= Great Western Railway, Queensland =

Railway development proposal in western Queensland, Australia

The Great Western Railway was a railway development proposal involving a total of five new lines in western Queensland, Australia. Construction started in 1911 on sections of four of the lines, and three were opened in part before the project was effectively abandoned in 1920.

==History==

Following the separation of Queensland from New South Wales in 1859, Queensland consisted of a vast area with a non-indigenous population of ~30,000, most of who lived in the south east corner of the colony. The Queensland Government was keen to facilitate development and immigration, and had approved the construction to the Main Line from Ipswich ~160 km to the fertile Darling Downs region in 1864. This was the first narrow gauge (1067mm or 3’6") main line in the world.

For the next 46 years the Queensland government continued to give priority to railway construction projects that were seen as facilitating development and settlement at the expense of system connectivity. At one stage there were 11 separate railway systems in Queensland, and whilst coastal shipping provided adequate service in the absence of a continuous North Coast line, there was no easy equivalent for the interior, where the virtual absence of navigable rivers meant that bullock wagons and horse-drawn coaches were the only transport options before a railway was constructed.

By 1910 the benefits of a connected system were seen as worth realising, and the North Coast Line Act was passed authorising a line from Rockhampton to Cairns, which when completed in 1924 provided a 1681 km line linking Brisbane to all major coastal towns and cities on Queensland's settled east coast.

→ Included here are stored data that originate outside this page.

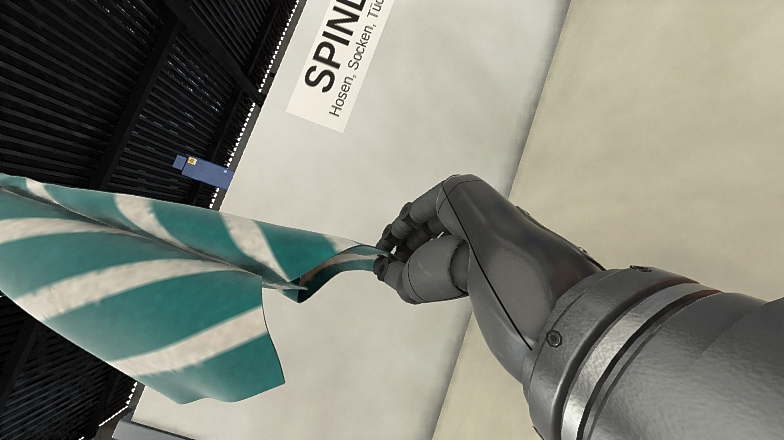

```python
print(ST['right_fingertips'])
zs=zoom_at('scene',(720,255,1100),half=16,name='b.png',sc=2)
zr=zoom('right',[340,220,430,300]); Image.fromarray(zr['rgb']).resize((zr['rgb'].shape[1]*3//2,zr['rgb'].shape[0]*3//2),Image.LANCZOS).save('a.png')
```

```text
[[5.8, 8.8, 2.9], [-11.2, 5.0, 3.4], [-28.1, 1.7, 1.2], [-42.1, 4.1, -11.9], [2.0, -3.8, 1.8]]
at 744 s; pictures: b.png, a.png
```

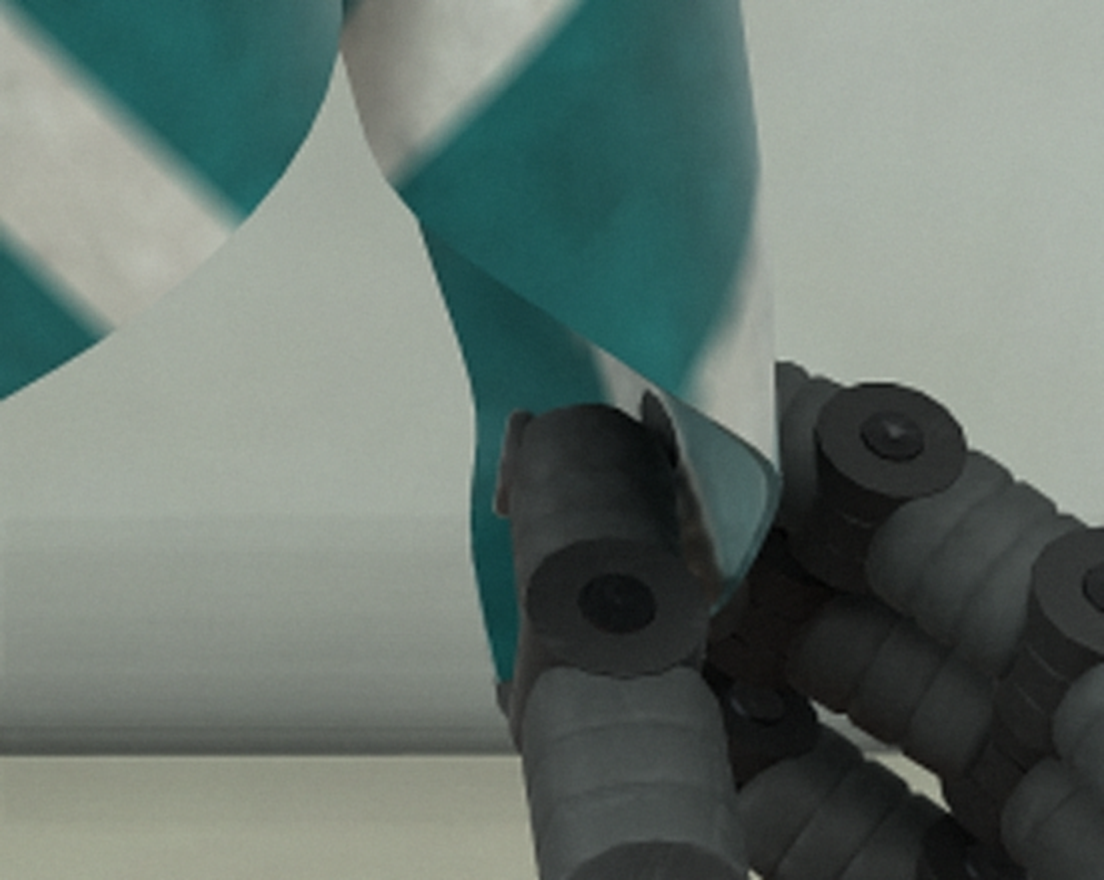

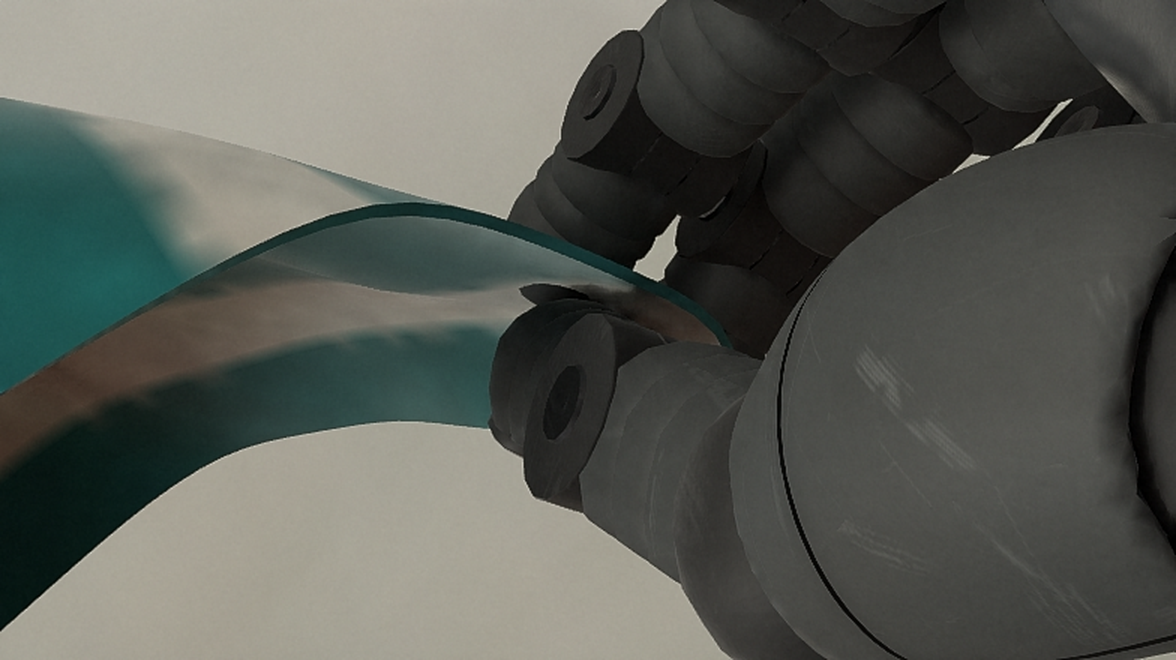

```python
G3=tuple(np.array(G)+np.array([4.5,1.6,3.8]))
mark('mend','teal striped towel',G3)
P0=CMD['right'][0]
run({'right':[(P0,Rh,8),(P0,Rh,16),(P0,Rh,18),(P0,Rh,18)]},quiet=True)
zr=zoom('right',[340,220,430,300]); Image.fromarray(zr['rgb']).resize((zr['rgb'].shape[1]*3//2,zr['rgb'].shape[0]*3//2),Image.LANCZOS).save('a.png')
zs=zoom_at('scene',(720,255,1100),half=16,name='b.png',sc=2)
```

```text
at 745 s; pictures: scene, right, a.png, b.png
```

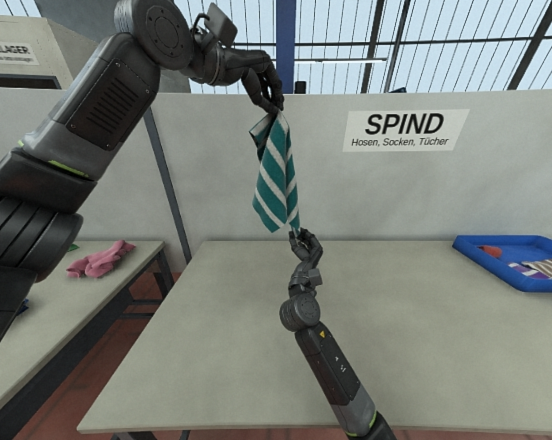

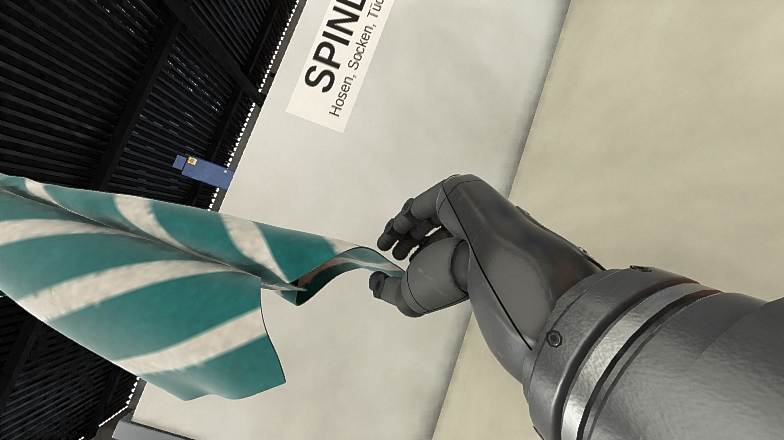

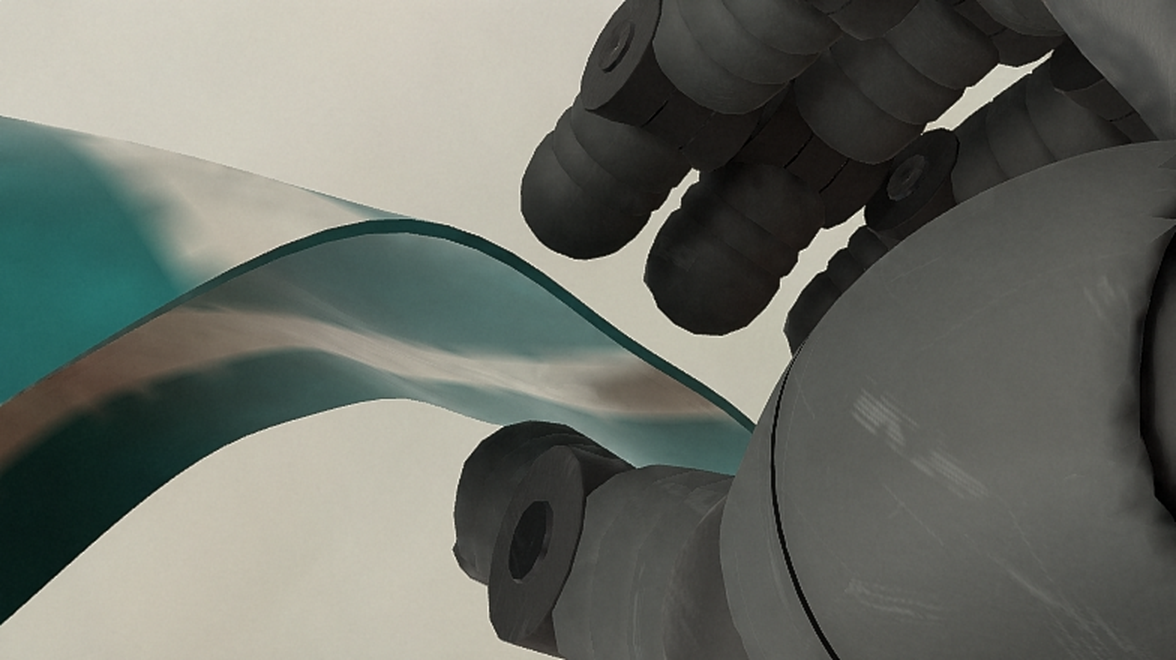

On the same day the Queensland parliament also approved the Great Western Railway Act, authorising 2063 km of new lines in western Queensland. As John Kerr so succinctly put it, "…only 505 km was built, and only 468 km was opened...the project was designed to bring all country suitable for sheep grazing within economic distance, but it was ill conceived."

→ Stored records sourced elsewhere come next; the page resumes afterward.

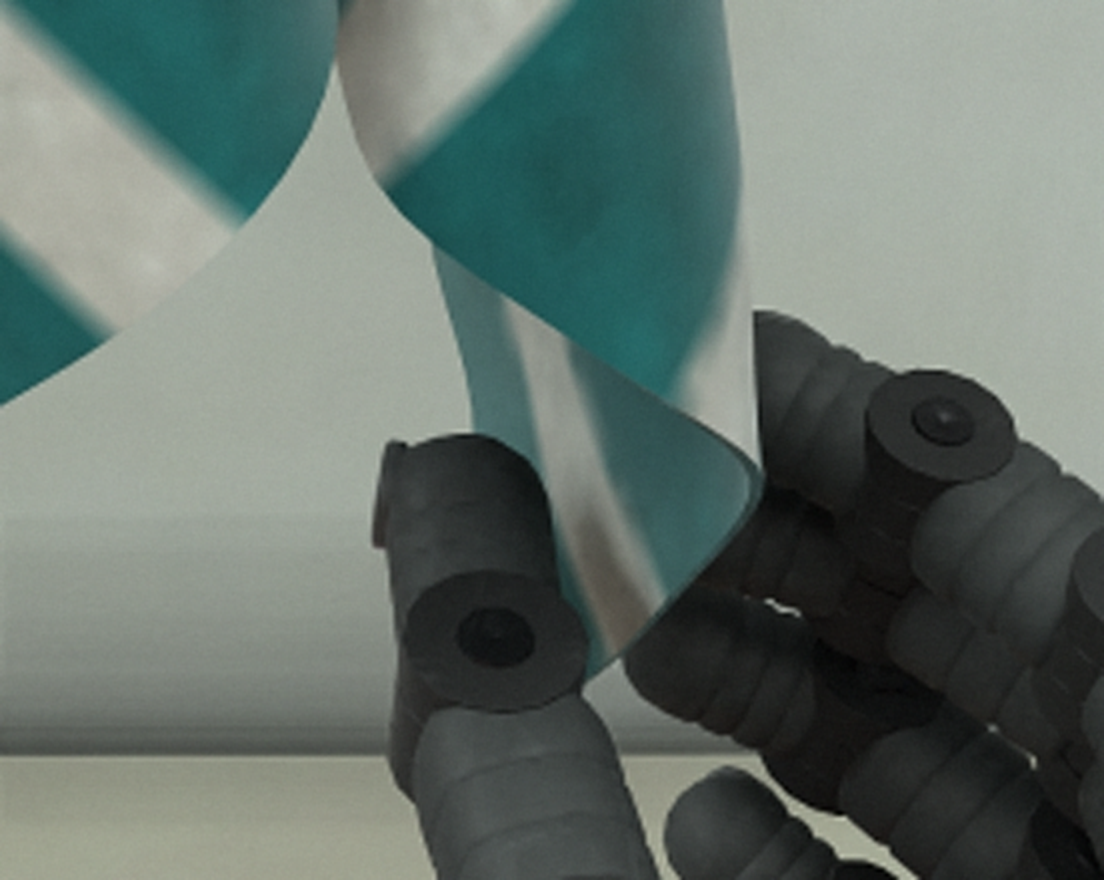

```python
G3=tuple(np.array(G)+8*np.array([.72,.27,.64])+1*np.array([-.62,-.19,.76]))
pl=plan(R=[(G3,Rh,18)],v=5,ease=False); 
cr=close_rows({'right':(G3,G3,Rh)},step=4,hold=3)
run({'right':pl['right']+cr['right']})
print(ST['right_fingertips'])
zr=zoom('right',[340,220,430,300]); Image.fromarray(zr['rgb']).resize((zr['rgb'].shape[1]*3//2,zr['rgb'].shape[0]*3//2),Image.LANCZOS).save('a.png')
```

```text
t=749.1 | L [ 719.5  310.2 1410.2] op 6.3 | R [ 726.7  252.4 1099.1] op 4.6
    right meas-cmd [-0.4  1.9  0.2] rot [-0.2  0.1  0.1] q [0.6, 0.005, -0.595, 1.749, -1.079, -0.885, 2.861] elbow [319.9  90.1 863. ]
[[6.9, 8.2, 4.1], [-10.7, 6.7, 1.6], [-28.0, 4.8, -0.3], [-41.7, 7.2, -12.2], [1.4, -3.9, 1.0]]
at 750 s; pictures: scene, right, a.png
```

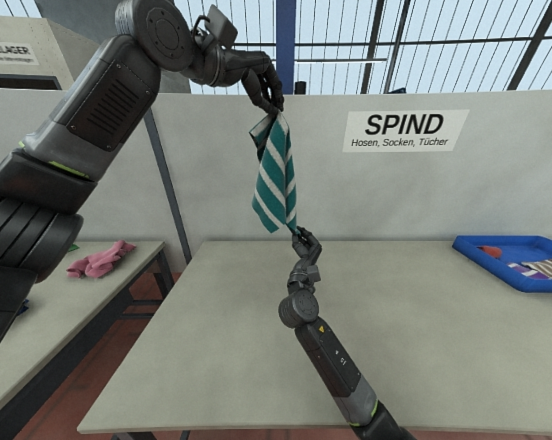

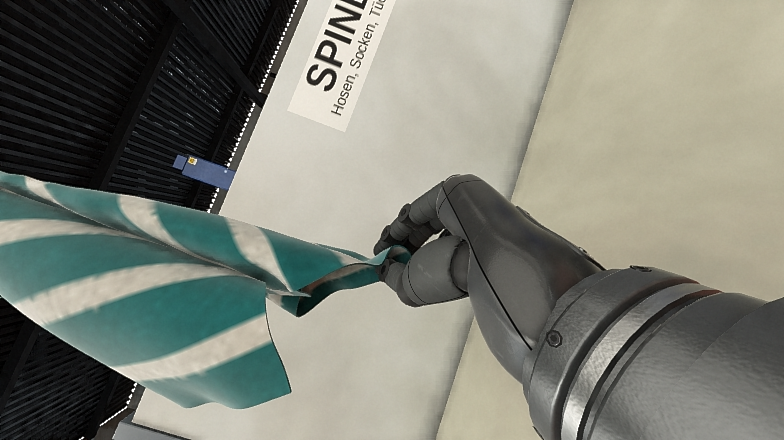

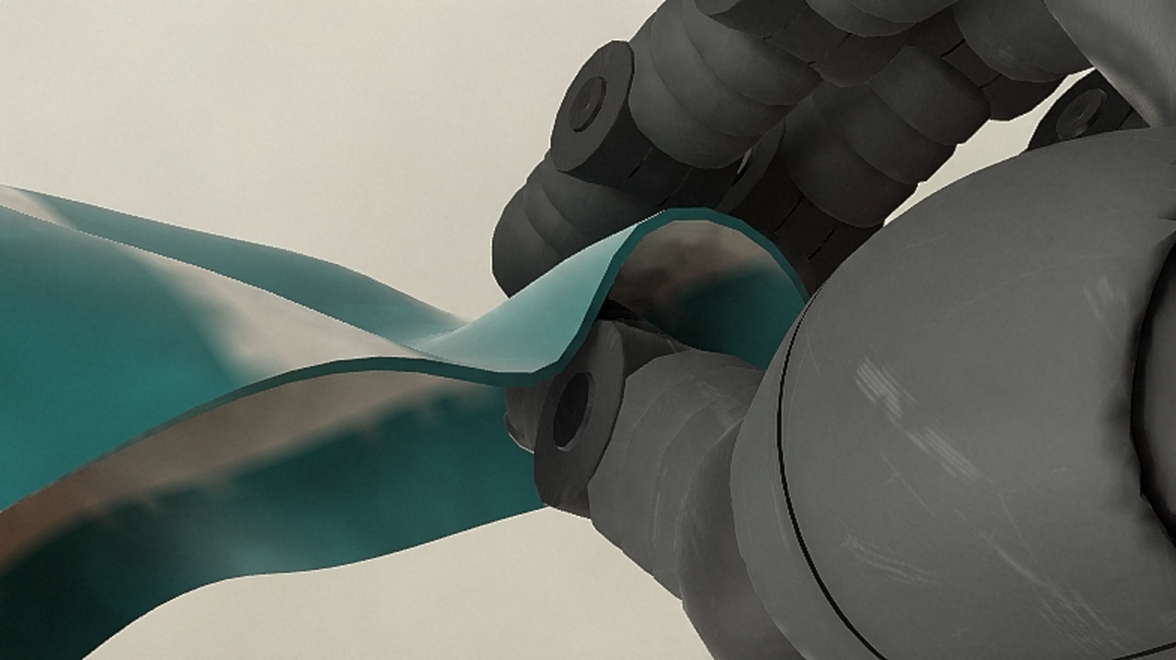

The Act required all sections to be constructed more or less simultaneously, giving an indication of the political considerations of the day, where competing regions were vocal when perceiving that another had been advantaged by a government decision. It is likely that aspect explains why both Acts were approved on the same day.

===Proposal details===

The actual Great Western Railway (GWR) line was to be from Tobermory to Camooweal, following an alignment proposed in the 1880s for a railway from Sydney to Darwin via Bourke.

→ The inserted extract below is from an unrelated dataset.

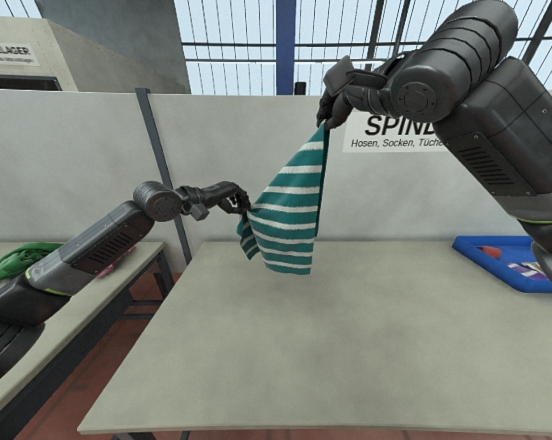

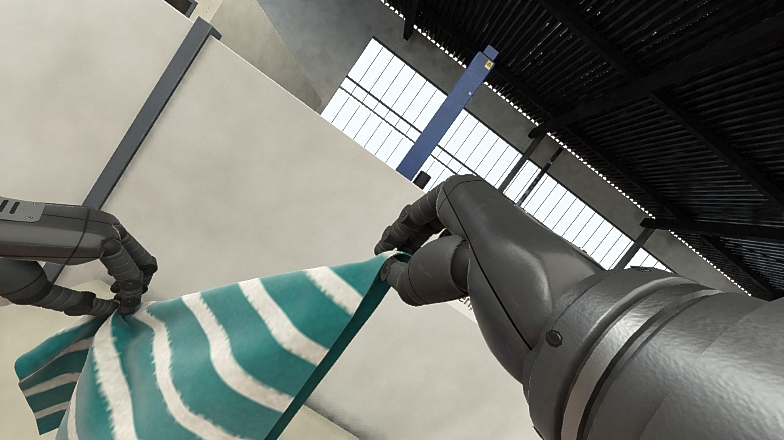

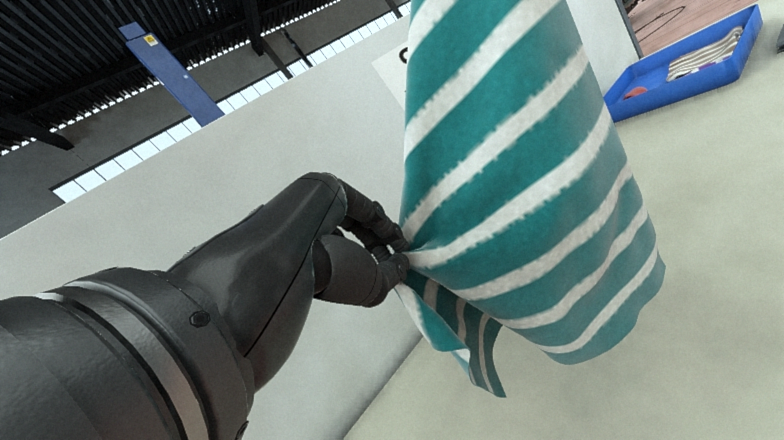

This south-east to north-west alignment paralleled the Queensland coastline, having the benefit of providing roughly equidistant connections to the ports.

To connect the GWR line to the rest of the QR system, 4 connecting lines were proposed, described as Sections A to D. These were;

Section A – From Westgate on the Western Line to Eromanga

Section B – From Blackall to Windorah

Section C – From Winton to Springvale

Section D – From Malbon to an unnamed junction point. The Malbon – Duchess section is now part of the Mt Isa line.

==Construction progress==

Section A – Construction started from a point 21 km south of Charleville, later called Westgate (as in Gateway to the west) in July 1911, and continued until 1917. The village of Quilpie (201 km from Westgate and 210 km from Charleville), on the west bank of the Bulloo River was established where construction halted, and became the terminus of the line.

The line went west rather than south west as the Commissioner for Railways, following an inspection of the route in 1911, determined a due west route would serve better country.

Section B – Construction started from Blackall, then the terminus of a branch line from the Central West line station of Jericho in August 1911, and continued until 1917, restarted in 1919 and being abandoned in December 1920, with the village of Yaraka (156 km from Blackall), becoming the terminus when construction ceased.

Section C – Construction started from Winton, then the terminus of a branch line from the Mt Isa line station of Hughenden in 1913, the start having been delayed whilst the best place to cross the Diamantina River was established. The line initially headed west towards Elderslie as, in the case of Section A, the Commissioner had determined that alignment served better country.

Rails laid for 37 km when construction was halted in February 1916 to focus on the construction of the Dobbyn line to provide copper ore for the war effort. Construction never restarted, and the line was never opened for traffic. The rails were salvaged as a job creation program in 1931.

Section D – Construction started from Malbon, then a station on the Selwyn line, in August 1911, and continued until 1920, with the hamlet of Dajarra (112 km from Malbon) becoming the terminus when construction was abandoned, although work had extended 16 km beyond there.

No construction work was undertaken for the GWR line itself.

==Legacy==

Today the main legacy of the GWR proposal is the 58 km Malbon – Duchess section of the Mt Isa line, which has been upgraded to main line standard and also services the Phosphate Hill line.

The Dajarra branch was closed in 1993.

The Yaraka branch has been out of service since 2005, and the Westgate – Quilpie branch line has closed in the last few years due to parts of the line being washed away.

The idea of linking the western extremities of the QR lines was fulfilled when the Australian government contracted Qantas to provide air mail services linking Charleville, Blackall, Longreach, Winton and Cloncurry in 1922.